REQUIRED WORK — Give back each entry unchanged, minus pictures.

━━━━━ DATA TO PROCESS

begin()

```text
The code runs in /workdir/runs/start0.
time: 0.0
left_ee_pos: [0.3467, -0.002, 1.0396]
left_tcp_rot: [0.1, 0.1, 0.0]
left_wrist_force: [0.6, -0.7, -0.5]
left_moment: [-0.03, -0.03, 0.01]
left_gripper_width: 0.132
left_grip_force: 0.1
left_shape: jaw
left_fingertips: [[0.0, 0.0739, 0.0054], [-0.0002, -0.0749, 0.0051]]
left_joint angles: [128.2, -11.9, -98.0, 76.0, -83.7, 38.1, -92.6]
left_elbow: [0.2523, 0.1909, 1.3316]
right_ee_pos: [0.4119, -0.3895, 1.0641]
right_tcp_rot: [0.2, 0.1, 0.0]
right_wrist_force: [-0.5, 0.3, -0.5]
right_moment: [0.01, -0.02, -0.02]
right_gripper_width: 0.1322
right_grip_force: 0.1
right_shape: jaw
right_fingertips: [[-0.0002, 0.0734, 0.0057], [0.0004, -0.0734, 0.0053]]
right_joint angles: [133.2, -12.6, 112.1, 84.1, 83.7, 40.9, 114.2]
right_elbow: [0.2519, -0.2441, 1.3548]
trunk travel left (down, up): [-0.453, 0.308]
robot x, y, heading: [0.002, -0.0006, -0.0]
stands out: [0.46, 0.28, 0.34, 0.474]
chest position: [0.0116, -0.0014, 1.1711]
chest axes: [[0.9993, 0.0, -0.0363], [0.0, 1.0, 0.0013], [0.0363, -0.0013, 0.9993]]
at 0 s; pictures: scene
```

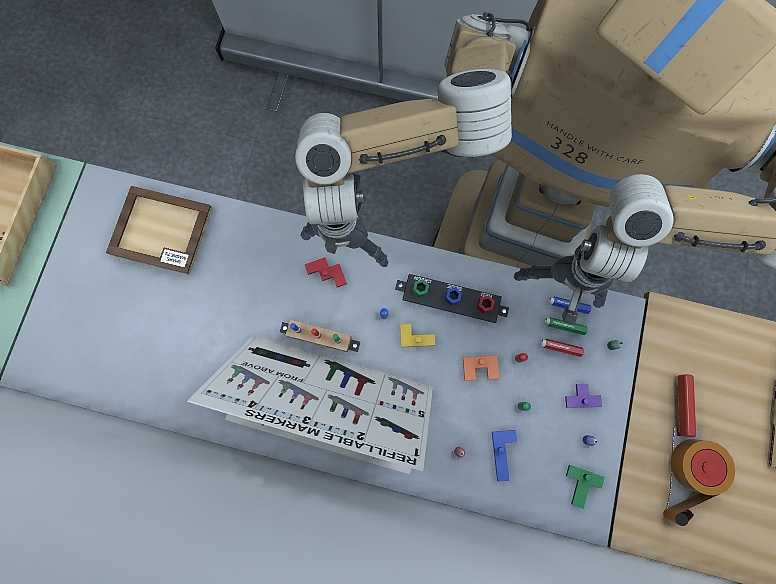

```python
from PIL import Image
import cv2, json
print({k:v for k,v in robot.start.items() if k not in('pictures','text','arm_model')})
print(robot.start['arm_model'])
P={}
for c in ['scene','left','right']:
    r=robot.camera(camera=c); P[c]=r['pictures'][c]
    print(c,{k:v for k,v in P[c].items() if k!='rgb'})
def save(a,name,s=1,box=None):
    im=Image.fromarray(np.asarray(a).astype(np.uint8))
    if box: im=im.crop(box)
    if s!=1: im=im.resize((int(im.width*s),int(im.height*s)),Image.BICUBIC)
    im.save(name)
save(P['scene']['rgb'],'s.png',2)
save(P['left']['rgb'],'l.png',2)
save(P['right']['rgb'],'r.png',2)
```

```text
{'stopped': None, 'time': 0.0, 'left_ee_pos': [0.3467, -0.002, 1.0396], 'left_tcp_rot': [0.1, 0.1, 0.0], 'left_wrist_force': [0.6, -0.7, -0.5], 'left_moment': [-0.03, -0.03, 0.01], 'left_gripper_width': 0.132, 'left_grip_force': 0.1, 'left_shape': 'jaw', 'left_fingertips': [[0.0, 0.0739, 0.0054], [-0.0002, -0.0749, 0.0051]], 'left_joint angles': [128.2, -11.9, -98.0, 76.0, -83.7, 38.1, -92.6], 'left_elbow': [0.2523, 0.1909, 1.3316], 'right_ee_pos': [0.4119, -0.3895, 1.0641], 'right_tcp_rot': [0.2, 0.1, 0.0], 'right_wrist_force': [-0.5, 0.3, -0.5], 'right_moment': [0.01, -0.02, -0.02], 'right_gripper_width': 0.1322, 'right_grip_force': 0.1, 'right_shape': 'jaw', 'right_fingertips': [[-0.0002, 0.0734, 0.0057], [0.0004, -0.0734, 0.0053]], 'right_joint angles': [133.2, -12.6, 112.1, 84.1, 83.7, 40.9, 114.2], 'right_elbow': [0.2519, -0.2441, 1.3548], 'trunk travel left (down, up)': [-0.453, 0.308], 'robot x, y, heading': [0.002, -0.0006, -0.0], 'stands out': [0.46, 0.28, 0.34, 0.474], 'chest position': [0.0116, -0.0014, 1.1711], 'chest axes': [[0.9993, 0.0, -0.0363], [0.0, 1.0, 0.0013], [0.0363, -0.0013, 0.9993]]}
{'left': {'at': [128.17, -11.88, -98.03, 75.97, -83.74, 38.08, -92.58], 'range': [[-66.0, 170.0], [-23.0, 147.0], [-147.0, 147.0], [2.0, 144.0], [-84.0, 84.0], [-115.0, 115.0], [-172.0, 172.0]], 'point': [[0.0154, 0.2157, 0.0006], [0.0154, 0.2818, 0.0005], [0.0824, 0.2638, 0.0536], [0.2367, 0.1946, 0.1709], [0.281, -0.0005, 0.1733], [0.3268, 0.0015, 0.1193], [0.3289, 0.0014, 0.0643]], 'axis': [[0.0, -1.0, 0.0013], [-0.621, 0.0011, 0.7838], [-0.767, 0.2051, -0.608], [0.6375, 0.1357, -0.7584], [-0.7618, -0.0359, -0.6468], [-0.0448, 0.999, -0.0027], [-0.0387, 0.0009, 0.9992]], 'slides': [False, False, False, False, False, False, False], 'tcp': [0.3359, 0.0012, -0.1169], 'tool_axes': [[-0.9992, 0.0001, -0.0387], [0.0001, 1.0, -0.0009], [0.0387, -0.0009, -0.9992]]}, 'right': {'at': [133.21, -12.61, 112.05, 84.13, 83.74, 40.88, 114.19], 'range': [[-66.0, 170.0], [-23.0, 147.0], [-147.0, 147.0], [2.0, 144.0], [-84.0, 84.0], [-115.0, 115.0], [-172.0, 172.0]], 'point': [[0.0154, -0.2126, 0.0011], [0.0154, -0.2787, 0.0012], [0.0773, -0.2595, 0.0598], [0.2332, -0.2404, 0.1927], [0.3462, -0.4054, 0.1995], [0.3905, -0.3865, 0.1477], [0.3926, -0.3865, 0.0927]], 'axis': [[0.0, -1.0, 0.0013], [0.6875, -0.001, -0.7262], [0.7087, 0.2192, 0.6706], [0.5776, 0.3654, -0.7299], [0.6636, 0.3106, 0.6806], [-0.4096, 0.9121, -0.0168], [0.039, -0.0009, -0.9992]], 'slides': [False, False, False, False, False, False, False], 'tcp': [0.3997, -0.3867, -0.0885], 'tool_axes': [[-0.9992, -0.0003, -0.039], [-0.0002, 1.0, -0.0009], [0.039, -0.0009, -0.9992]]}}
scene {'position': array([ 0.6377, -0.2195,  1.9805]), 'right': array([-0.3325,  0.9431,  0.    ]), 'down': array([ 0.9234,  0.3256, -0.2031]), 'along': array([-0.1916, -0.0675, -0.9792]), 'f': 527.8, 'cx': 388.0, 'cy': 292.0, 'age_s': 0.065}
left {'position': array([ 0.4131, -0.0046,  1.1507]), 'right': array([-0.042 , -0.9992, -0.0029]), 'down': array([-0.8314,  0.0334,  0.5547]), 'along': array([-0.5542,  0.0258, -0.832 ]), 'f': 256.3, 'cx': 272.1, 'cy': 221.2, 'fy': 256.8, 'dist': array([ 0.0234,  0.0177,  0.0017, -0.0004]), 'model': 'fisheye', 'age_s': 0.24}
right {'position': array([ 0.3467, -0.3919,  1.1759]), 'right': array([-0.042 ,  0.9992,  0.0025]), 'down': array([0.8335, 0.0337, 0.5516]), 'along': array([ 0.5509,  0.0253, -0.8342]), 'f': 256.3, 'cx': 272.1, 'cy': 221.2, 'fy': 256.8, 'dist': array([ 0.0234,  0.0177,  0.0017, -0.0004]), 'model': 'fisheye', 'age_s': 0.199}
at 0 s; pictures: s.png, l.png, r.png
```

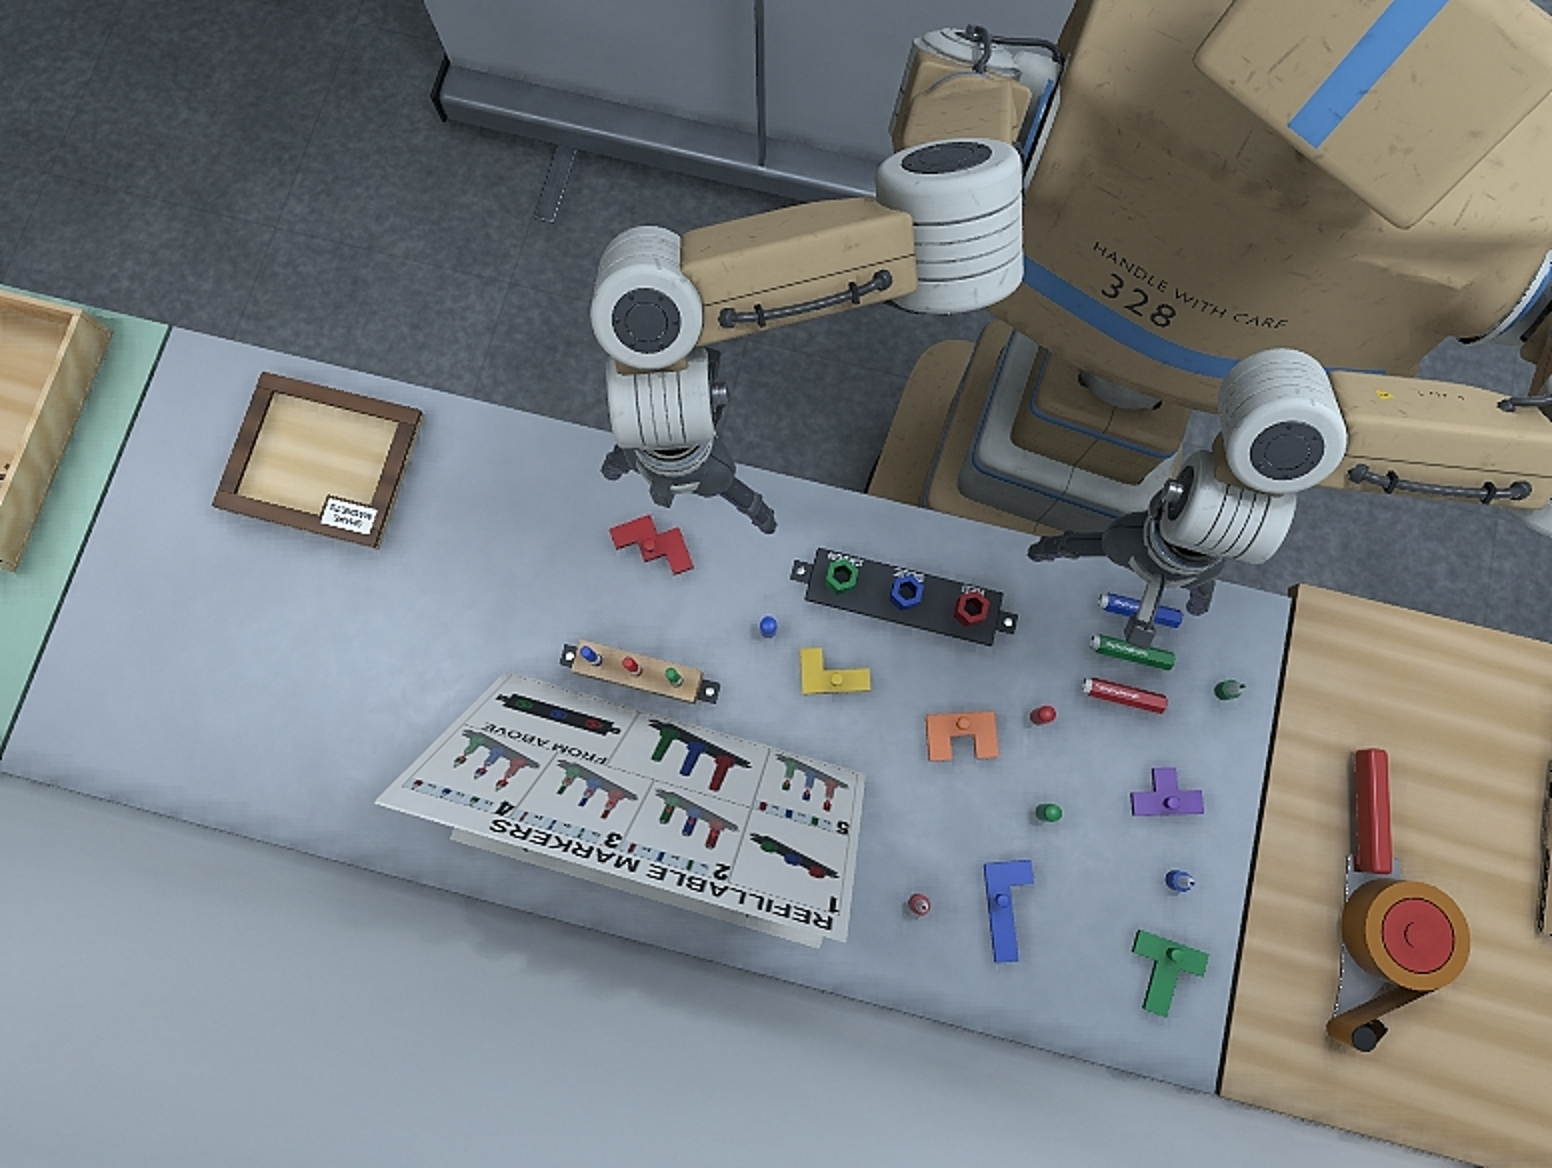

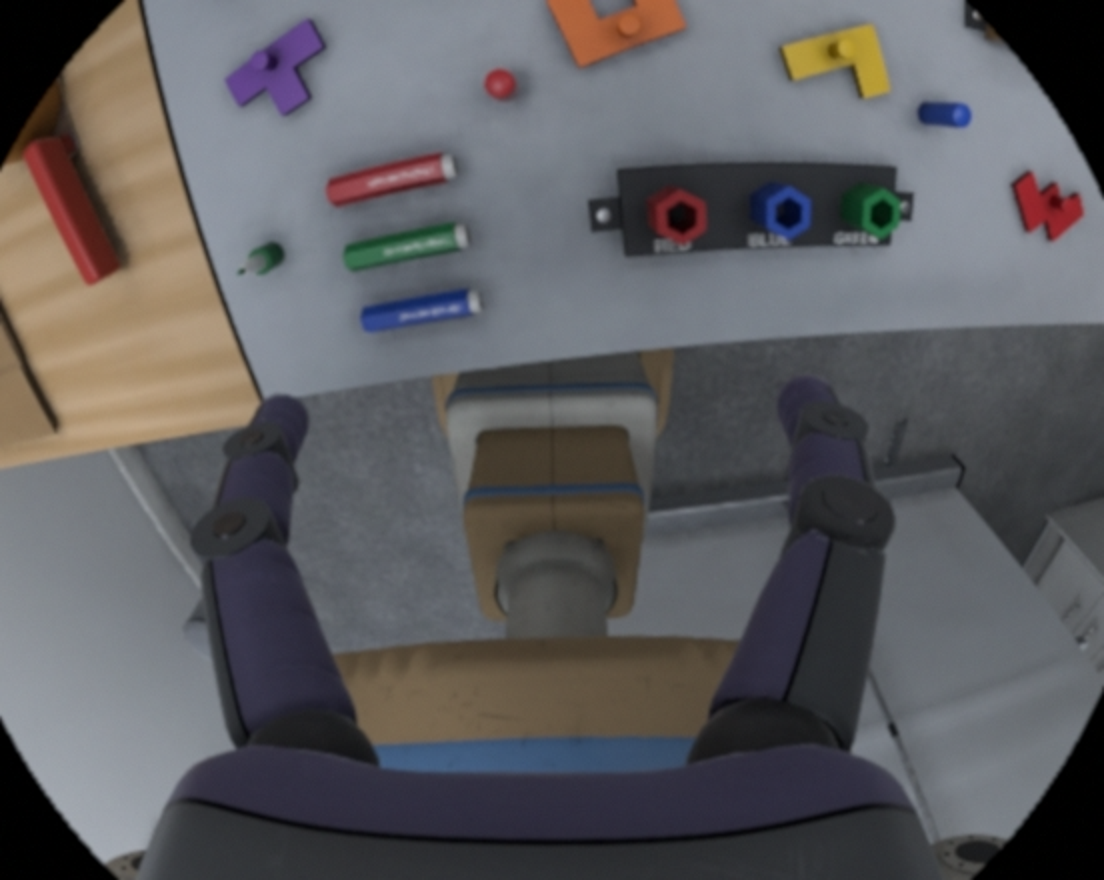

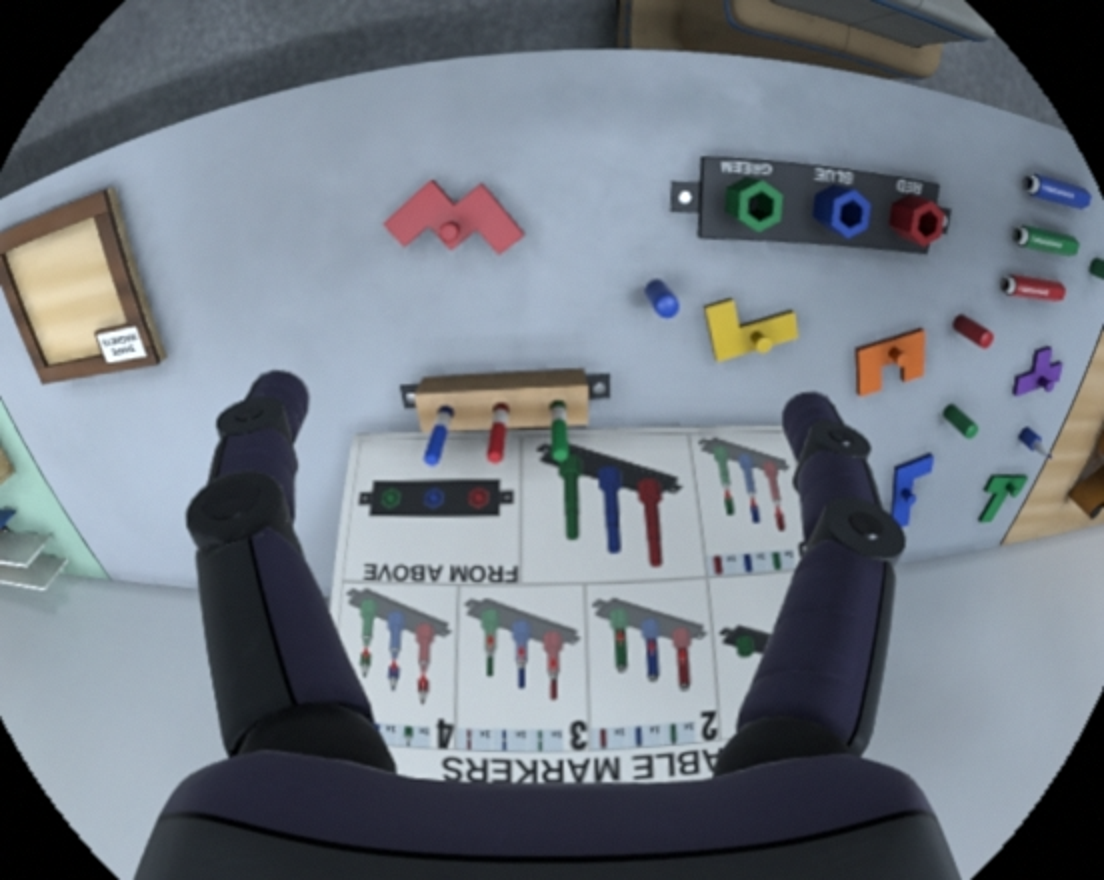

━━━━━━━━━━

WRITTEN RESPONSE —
begin()

```text
The code runs in /workdir/runs/start0.
time: 0.0
left_ee_pos: [0.3467, -0.002, 1.0396]
left_tcp_rot: [0.1, 0.1, 0.0]
left_wrist_force: [0.6, -0.7, -0.5]
left_moment: [-0.03, -0.03, 0.01]
left_gripper_width: 0.132
left_grip_force: 0.1
left_shape: jaw
left_fingertips: [[0.0, 0.0739, 0.0054], [-0.0002, -0.0749, 0.0051]]
left_joint angles: [128.2, -11.9, -98.0, 76.0, -83.7, 38.1, -92.6]
left_elbow: [0.2523, 0.1909, 1.3316]
right_ee_pos: [0.4119, -0.3895, 1.0641]
right_tcp_rot: [0.2, 0.1, 0.0]
right_wrist_force: [-0.5, 0.3, -0.5]
right_moment: [0.01, -0.02, -0.02]
right_gripper_width: 0.1322
right_grip_force: 0.1
right_shape: jaw
right_fingertips: [[-0.0002, 0.0734, 0.0057], [0.0004, -0.0734, 0.0053]]
right_joint angles: [133.2, -12.6, 112.1, 84.1, 83.7, 40.9, 114.2]
right_elbow: [0.2519, -0.2441, 1.3548]
trunk travel left (down, up): [-0.453, 0.308]
robot x, y, heading: [0.002, -0.0006, -0.0]
stands out: [0.46, 0.28, 0.34, 0.474]
chest position: [0.0116, -0.0014, 1.1711]
chest axes: [[0.9993, 0.0, -0.0363], [0.0, 1.0, 0.0013], [0.0363, -0.0013, 0.9993]]
at 0 s; pictures: scene
```


```python
from PIL import Image
import cv2, json
print({k:v for k,v in robot.start.items() if k not in('pictures','text','arm_model')})
print(robot.start['arm_model'])
P={}
for c in ['scene','left','right']:
    r=robot.camera(camera=c); P[c]=r['pictures'][c]
    print(c,{k:v for k,v in P[c].items() if k!='rgb'})
def save(a,name,s=1,box=None):
    im=Image.fromarray(np.asarray(a).astype(np.uint8))
    if box: im=im.crop(box)
    if s!=1: im=im.resize((int(im.width*s),int(im.height*s)),Image.BICUBIC)
    im.save(name)
save(P['scene']['rgb'],'s.png',2)
save(P['left']['rgb'],'l.png',2)
save(P['right']['rgb'],'r.png',2)
```

```text
{'stopped': None, 'time': 0.0, 'left_ee_pos': [0.3467, -0.002, 1.0396], 'left_tcp_rot': [0.1, 0.1, 0.0], 'left_wrist_force': [0.6, -0.7, -0.5], 'left_moment': [-0.03, -0.03, 0.01], 'left_gripper_width': 0.132, 'left_grip_force': 0.1, 'left_shape': 'jaw', 'left_fingertips': [[0.0, 0.0739, 0.0054], [-0.0002, -0.0749, 0.0051]], 'left_joint angles': [128.2, -11.9, -98.0, 76.0, -83.7, 38.1, -92.6], 'left_elbow': [0.2523, 0.1909, 1.3316], 'right_ee_pos': [0.4119, -0.3895, 1.0641], 'right_tcp_rot': [0.2, 0.1, 0.0], 'right_wrist_force': [-0.5, 0.3, -0.5], 'right_moment': [0.01, -0.02, -0.02], 'right_gripper_width': 0.1322, 'right_grip_force': 0.1, 'right_shape': 'jaw', 'right_fingertips': [[-0.0002, 0.0734, 0.0057], [0.0004, -0.0734, 0.0053]], 'right_joint angles': [133.2, -12.6, 112.1, 84.1, 83.7, 40.9, 114.2], 'right_elbow': [0.2519, -0.2441, 1.3548], 'trunk travel left (down, up)': [-0.453, 0.308], 'robot x, y, heading': [0.002, -0.0006, -0.0], 'stands out': [0.46, 0.28, 0.34, 0.474], 'chest position': [0.0116, -0.0014, 1.1711], 'chest axes': [[0.9993, 0.0, -0.0363], [0.0, 1.0, 0.0013], [0.0363, -0.0013, 0.9993]]}
{'left': {'at': [128.17, -11.88, -98.03, 75.97, -83.74, 38.08, -92.58], 'range': [[-66.0, 170.0], [-23.0, 147.0], [-147.0, 147.0], [2.0, 144.0], [-84.0, 84.0], [-115.0, 115.0], [-172.0, 172.0]], 'point': [[0.0154, 0.2157, 0.0006], [0.0154, 0.2818, 0.0005], [0.0824, 0.2638, 0.0536], [0.2367, 0.1946, 0.1709], [0.281, -0.0005, 0.1733], [0.3268, 0.0015, 0.1193], [0.3289, 0.0014, 0.0643]], 'axis': [[0.0, -1.0, 0.0013], [-0.621, 0.0011, 0.7838], [-0.767, 0.2051, -0.608], [0.6375, 0.1357, -0.7584], [-0.7618, -0.0359, -0.6468], [-0.0448, 0.999, -0.0027], [-0.0387, 0.0009, 0.9992]], 'slides': [False, False, False, False, False, False, False], 'tcp': [0.3359, 0.0012, -0.1169], 'tool_axes': [[-0.9992, 0.0001, -0.0387], [0.0001, 1.0, -0.0009], [0.0387, -0.0009, -0.9992]]}, 'right': {'at': [133.21, -12.61, 112.05, 84.13, 83.74, 40.88, 114.19], 'range': [[-66.0, 170.0], [-23.0, 147.0], [-147.0, 147.0], [2.0, 144.0], [-84.0, 84.0], [-115.0, 115.0], [-172.0, 172.0]], 'point': [[0.0154, -0.2126, 0.0011], [0.0154, -0.2787, 0.0012], [0.0773, -0.2595, 0.0598], [0.2332, -0.2404, 0.1927], [0.3462, -0.4054, 0.1995], [0.3905, -0.3865, 0.1477], [0.3926, -0.3865, 0.0927]], 'axis': [[0.0, -1.0, 0.0013], [0.6875, -0.001, -0.7262], [0.7087, 0.2192, 0.6706], [0.5776, 0.3654, -0.7299], [0.6636, 0.3106, 0.6806], [-0.4096, 0.9121, -0.0168], [0.039, -0.0009, -0.9992]], 'slides': [False, False, False, False, False, False, False], 'tcp': [0.3997, -0.3867, -0.0885], 'tool_axes': [[-0.9992, -0.0003, -0.039], [-0.0002, 1.0, -0.0009], [0.039, -0.0009, -0.9992]]}}
scene {'position': array([ 0.6377, -0.2195,  1.9805]), 'right': array([-0.3325,  0.9431,  0.    ]), 'down': array([ 0.9234,  0.3256, -0.2031]), 'along': array([-0.1916, -0.0675, -0.9792]), 'f': 527.8, 'cx': 388.0, 'cy': 292.0, 'age_s': 0.065}
left {'position': array([ 0.4131, -0.0046,  1.1507]), 'right': array([-0.042 , -0.9992, -0.0029]), 'down': array([-0.8314,  0.0334,  0.5547]), 'along': array([-0.5542,  0.0258, -0.832 ]), 'f': 256.3, 'cx': 272.1, 'cy': 221.2, 'fy': 256.8, 'dist': array([ 0.0234,  0.0177,  0.0017, -0.0004]), 'model': 'fisheye', 'age_s': 0.24}
right {'position': array([ 0.3467, -0.3919,  1.1759]), 'right': array([-0.042 ,  0.9992,  0.0025]), 'down': array([0.8335, 0.0337, 0.5516]), 'along': array([ 0.5509,  0.0253, -0.8342]), 'f': 256.3, 'cx': 272.1, 'cy': 221.2, 'fy': 256.8, 'dist': array([ 0.0234,  0.0177,  0.0017, -0.0004]), 'model': 'fisheye', 'age_s': 0.199}
at 0 s; pictures: s.png, l.png, r.png
```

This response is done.